We all have time to spend on this planet and the question is whether we enjoy it or not. What are we doing? Do we really enjoy our time sojourning on this planet? Do we carry a lot of luggage, making it feel too heavy to enjoy our time here?

Avalokitesvara is a manifestation and any manifestation has to be situated in time and space in the historical dimension. The Buddha Shakyamuni manifested himself as a prince, as a practitioner, as a monk, and as a teacher. His manifestation lasted eighty years. We are also manifestations. We manifest ourselves in the historical dimension and there are things we want to do and we want to enjoy what we do.

The Interbeing of the Historical and the Ultimate Dimensions 

Everything has its historical dimension as well as its ultimate dimension. In the ultimate dimension we are in touch with the essence, the substance, the ground of a person or a thing. In the historical dimension we get in touch with the appearance or the form of something or someone. If we speak about a bell, the substance that makes up the bell is metal. The form of the bell is a manifestation from that ground. So in the historical dimension you can see the ultimate dimension. We also carry with us our ground of being. It’s like a wave that manifests herself on the surface of the ocean. The wave is also the water and touching the historical dimension of the wave deeply, you touch the water, her ultimate dimension.

Yesterday there was a question about God. Our friend asked, “I thought that there is no God in Buddhism. Why is Thay speaking about the Kingdom of God?” It’s true that in Buddhism we do not talk about God but we do talk about nirvana, the ultimate dimension. If God means the ultimate dimension, the foundation of all manifestations, then there is God in Buddhism. Our ground of being is the nature of no birth and no death, no coming and no going. We call that “nirvana”, the ultimate. If you understand God to be the ultimate, to be the foundation of every manifestation, then we can speak about God. If by God we mean an old man with a beard sitting in the clouds and deciding everything for us, we don’t talk about that God.

The Dimension of Action 

What is the purpose of a bell? How does the bell serve? The bell offers sound for us to practice. That is the function of the bell. This is called the dimension of action. We all have this third dimension. Although we carry within ourselves our true nature we also enjoy manifesting ourselves through our jobs and activities. The Buddha Shakyamuni wanted to do something, that is why he manifested himself. The bell wants to do something, that is why she has manifested herself as a bell. There is something we want to do, in our current manifestation. The dimension of action is connected to the dimension of history, and the dimension of history is very much linked to the dimension of the ultimate.

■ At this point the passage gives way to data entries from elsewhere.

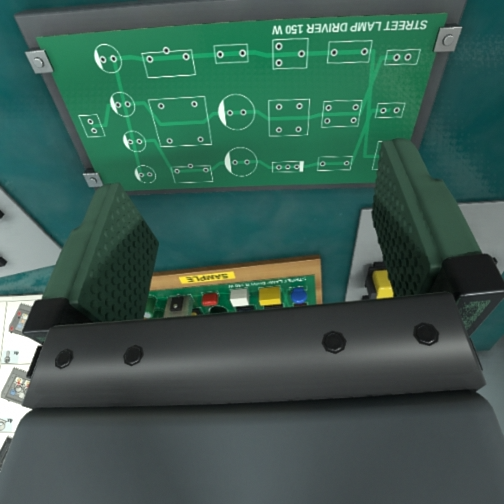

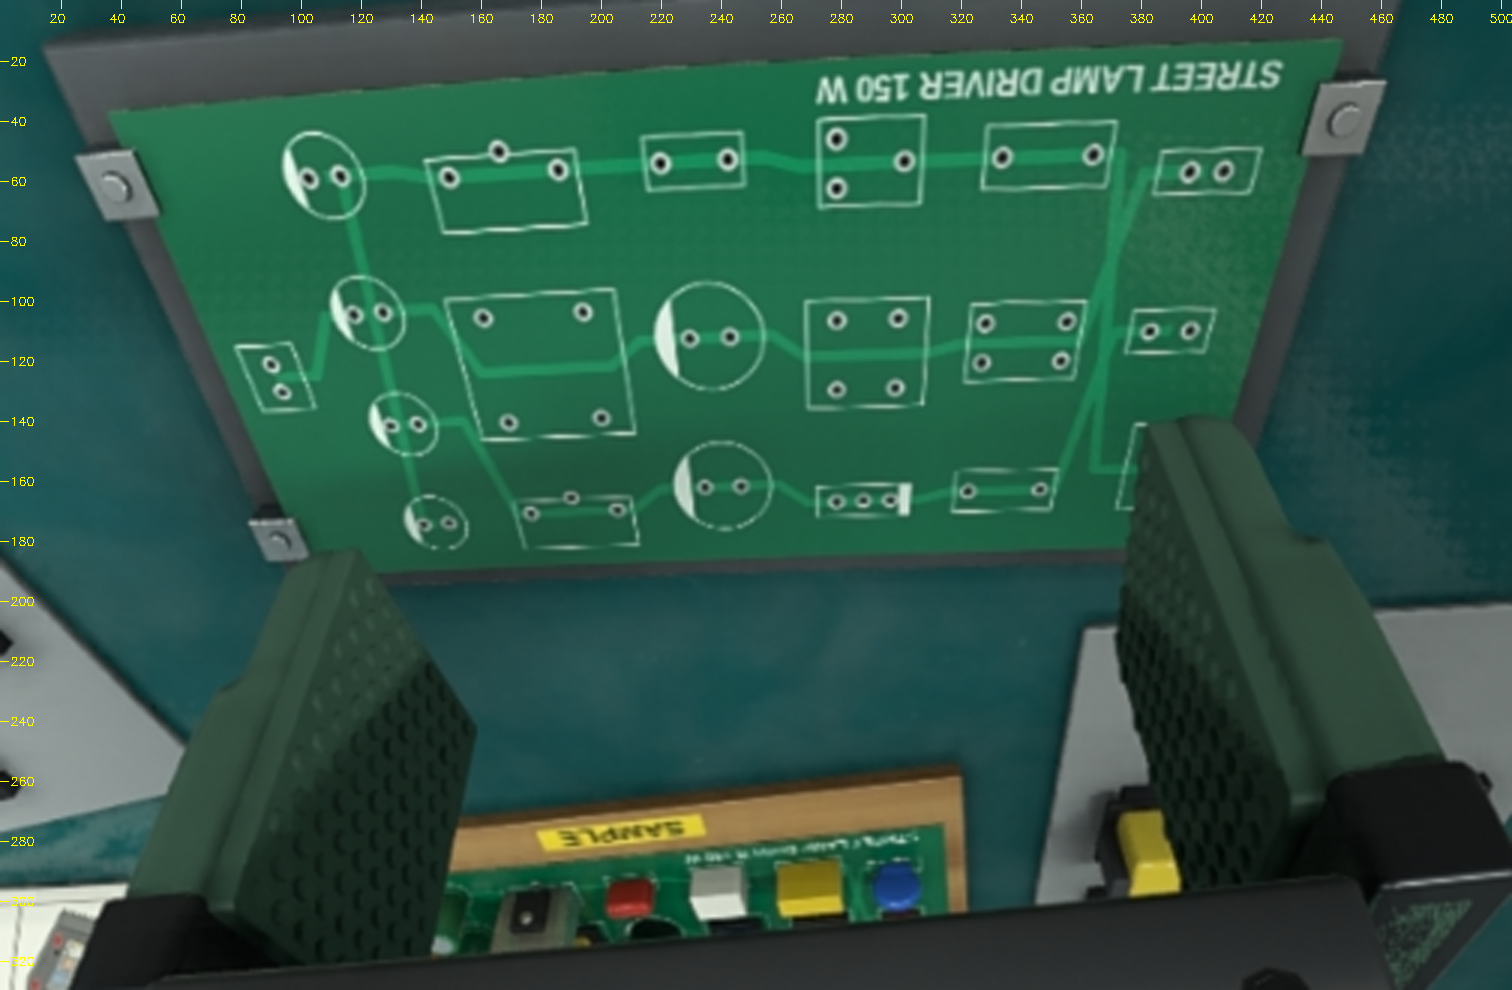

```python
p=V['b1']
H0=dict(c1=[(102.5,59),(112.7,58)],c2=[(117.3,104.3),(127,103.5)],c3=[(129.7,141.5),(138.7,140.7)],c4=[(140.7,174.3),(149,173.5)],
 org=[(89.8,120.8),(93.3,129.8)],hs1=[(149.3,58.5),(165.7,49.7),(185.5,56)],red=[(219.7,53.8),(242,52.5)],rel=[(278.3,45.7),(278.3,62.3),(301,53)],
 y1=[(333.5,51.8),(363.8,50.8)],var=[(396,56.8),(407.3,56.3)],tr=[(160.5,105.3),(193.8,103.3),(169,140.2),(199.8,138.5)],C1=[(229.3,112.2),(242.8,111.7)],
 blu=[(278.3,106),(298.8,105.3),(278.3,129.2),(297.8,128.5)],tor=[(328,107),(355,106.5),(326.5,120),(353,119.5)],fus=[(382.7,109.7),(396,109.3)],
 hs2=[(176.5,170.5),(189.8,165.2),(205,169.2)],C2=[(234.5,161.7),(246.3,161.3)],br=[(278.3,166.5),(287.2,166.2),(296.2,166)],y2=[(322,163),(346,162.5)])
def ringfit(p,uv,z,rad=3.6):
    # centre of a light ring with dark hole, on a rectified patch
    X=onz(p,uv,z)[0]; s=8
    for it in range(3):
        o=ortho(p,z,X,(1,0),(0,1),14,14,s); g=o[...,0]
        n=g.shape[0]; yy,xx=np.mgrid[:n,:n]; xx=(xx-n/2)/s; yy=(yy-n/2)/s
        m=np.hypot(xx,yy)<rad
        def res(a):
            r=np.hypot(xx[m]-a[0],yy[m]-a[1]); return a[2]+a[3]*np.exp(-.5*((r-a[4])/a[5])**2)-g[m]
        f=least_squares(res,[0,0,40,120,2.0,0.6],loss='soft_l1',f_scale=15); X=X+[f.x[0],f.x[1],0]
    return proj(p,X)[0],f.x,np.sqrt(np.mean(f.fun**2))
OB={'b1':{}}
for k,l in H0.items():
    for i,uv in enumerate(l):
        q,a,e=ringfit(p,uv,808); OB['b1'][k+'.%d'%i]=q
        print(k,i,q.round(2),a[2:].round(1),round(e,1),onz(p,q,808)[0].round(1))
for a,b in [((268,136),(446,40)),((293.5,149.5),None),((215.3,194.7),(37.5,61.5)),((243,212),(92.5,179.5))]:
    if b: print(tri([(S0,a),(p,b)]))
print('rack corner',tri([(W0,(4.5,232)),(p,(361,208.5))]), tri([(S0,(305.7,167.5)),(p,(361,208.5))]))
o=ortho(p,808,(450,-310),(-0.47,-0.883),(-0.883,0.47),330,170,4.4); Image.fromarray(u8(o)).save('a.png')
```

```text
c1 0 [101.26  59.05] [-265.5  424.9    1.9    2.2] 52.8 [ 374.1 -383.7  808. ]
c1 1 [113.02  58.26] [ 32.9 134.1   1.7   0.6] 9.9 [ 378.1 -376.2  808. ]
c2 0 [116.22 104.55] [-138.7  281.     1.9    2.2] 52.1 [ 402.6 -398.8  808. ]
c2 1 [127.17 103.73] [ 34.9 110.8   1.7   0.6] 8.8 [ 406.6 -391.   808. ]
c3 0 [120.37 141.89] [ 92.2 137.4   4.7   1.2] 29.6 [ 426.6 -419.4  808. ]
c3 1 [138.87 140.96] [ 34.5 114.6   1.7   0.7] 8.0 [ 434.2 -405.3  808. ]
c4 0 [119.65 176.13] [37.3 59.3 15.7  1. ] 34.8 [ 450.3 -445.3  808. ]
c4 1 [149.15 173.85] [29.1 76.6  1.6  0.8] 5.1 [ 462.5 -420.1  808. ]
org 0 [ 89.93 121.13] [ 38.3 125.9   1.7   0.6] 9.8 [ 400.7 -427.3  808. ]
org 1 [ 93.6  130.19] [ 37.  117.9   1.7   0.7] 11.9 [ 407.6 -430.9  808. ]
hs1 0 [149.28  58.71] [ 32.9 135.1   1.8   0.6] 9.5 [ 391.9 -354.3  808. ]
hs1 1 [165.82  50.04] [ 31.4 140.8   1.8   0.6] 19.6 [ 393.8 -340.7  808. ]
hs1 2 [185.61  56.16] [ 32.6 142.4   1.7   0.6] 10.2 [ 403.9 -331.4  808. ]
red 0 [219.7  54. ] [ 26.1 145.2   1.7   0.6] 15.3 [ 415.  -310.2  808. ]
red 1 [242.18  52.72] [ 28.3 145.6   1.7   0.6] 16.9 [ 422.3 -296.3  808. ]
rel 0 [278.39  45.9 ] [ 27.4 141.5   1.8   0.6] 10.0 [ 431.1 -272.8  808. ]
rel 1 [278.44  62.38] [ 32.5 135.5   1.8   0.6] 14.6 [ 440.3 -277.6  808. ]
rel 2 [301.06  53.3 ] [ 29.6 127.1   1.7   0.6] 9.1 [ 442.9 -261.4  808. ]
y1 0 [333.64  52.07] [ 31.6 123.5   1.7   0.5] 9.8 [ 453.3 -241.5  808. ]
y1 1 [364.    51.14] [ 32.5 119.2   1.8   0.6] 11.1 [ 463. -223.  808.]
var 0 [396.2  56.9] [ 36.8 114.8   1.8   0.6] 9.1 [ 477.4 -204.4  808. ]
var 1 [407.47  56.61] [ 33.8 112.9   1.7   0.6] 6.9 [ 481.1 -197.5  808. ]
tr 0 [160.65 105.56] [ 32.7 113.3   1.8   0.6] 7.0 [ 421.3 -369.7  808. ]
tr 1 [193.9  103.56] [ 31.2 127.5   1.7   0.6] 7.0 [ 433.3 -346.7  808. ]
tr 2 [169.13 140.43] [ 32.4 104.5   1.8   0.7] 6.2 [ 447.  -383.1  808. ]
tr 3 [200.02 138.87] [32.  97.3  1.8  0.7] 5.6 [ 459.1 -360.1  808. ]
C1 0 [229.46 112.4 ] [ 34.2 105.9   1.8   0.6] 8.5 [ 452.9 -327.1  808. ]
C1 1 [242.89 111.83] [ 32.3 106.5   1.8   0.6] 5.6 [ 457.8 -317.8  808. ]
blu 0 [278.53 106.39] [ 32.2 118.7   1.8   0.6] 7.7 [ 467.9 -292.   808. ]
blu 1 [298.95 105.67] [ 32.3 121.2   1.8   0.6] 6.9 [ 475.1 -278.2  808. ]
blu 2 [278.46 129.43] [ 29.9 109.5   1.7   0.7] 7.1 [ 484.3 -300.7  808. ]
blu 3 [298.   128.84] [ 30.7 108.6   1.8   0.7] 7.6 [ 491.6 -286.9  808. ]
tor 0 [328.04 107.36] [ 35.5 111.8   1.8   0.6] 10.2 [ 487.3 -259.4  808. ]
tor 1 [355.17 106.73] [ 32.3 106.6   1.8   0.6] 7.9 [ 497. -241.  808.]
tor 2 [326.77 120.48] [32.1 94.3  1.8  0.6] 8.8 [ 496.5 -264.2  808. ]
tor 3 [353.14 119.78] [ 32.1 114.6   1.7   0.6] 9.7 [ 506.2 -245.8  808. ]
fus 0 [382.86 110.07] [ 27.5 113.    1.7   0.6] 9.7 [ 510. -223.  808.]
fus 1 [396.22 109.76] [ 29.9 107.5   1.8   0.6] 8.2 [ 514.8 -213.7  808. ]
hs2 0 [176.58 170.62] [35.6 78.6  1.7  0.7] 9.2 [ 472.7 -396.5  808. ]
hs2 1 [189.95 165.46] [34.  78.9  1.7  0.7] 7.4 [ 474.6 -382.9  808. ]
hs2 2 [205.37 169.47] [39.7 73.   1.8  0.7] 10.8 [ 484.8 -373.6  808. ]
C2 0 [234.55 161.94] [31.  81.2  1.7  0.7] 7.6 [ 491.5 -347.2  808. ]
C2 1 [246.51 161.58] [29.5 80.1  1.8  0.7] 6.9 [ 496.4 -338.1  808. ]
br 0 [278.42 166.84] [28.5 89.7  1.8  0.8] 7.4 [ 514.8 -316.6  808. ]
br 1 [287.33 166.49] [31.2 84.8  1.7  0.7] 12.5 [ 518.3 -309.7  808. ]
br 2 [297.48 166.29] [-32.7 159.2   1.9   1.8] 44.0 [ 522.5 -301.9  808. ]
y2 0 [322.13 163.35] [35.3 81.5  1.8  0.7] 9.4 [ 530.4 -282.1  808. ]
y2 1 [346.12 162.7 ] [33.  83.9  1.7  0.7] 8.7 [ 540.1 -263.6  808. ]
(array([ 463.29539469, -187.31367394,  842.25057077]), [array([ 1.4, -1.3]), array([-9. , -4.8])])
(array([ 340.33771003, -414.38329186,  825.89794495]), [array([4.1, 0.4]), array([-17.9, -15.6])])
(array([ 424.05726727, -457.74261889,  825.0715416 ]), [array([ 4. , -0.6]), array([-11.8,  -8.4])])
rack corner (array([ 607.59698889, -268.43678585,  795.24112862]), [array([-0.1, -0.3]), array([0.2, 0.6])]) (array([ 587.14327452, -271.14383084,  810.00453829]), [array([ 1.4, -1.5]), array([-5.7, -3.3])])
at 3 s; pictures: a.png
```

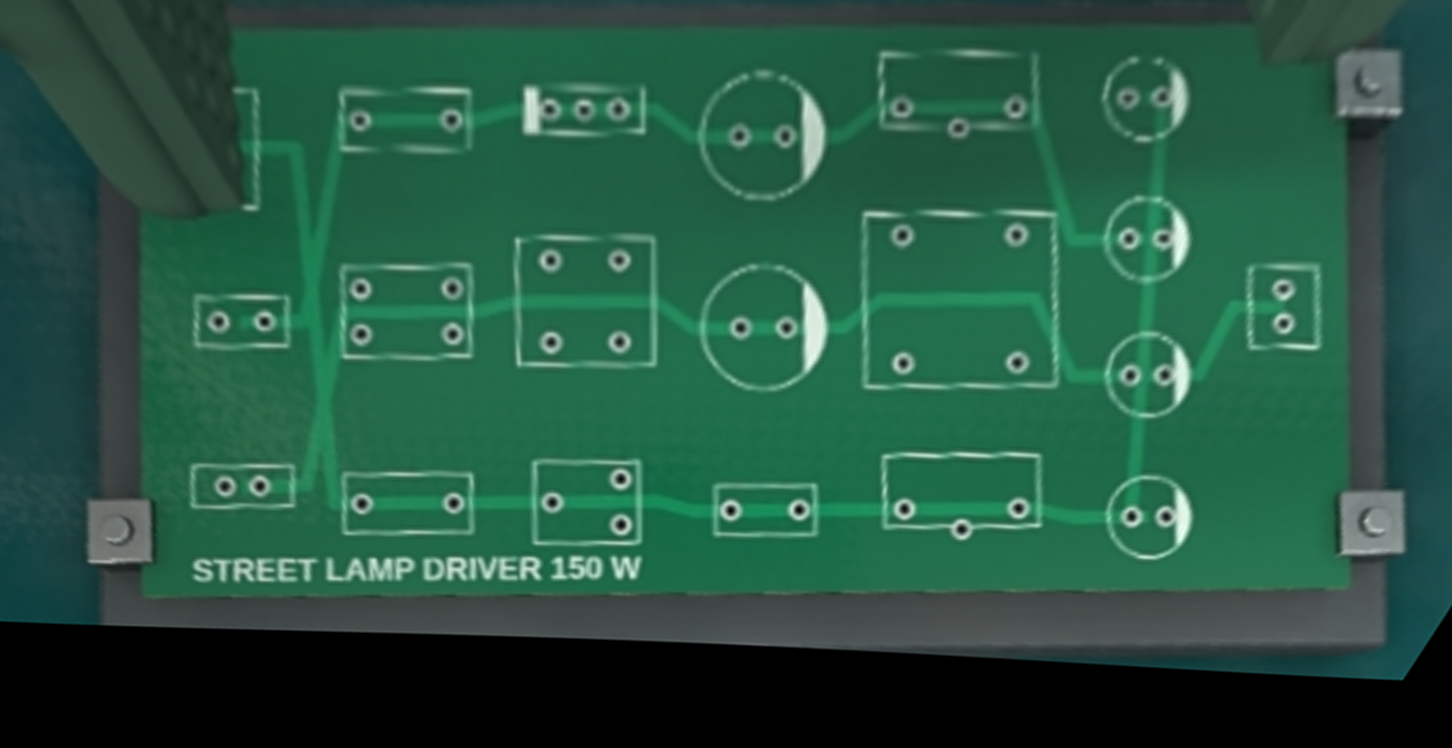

Our body in the historical dimension may have a beginning and an end but our body in the ultimate dimension is indestructible. It is our Dharma body. Our body in the historical dimension is the body of retribution. The form and manifestation of our physical body is a result or retribution of the lives of our ancestors and our own way of living and being in the world. While using this body of retribution we can practice touching our Dharma body. Everyone has a Dharma body and if you can touch your Dharma body you are no longer afraid of birth and death. The moment the wave realizes that she is water, she is no longer afraid of being and nonbeing, birth and death. As water she doesn’t mind going up and going down. She can ride freely on the waves of history without fear. The role of the bodhisattva in the dimension of action is to help people to touch deeply their ultimate dimension because once you have touched your ultimate dimension you lose all fear of birth and death. You realize that this manifestation is just a continuation. Before this manifestation you were already there in your ancestors and after this manifestation disintegrates you will continue in your descendants and in all forms of life.

The Universal Door 

The twenty-fifth chapter of the Lotus Sutra is called “The Universal Door Chapter.” This chapter is about the dimension of action of the bodhisattva Avalokitesvara. The Universal Door refers to the kind of practice that can respond to all situations of suffering in every place and in every time. This chapter is about love, and Avalokitesvara is the bodhisattva of love and compassion.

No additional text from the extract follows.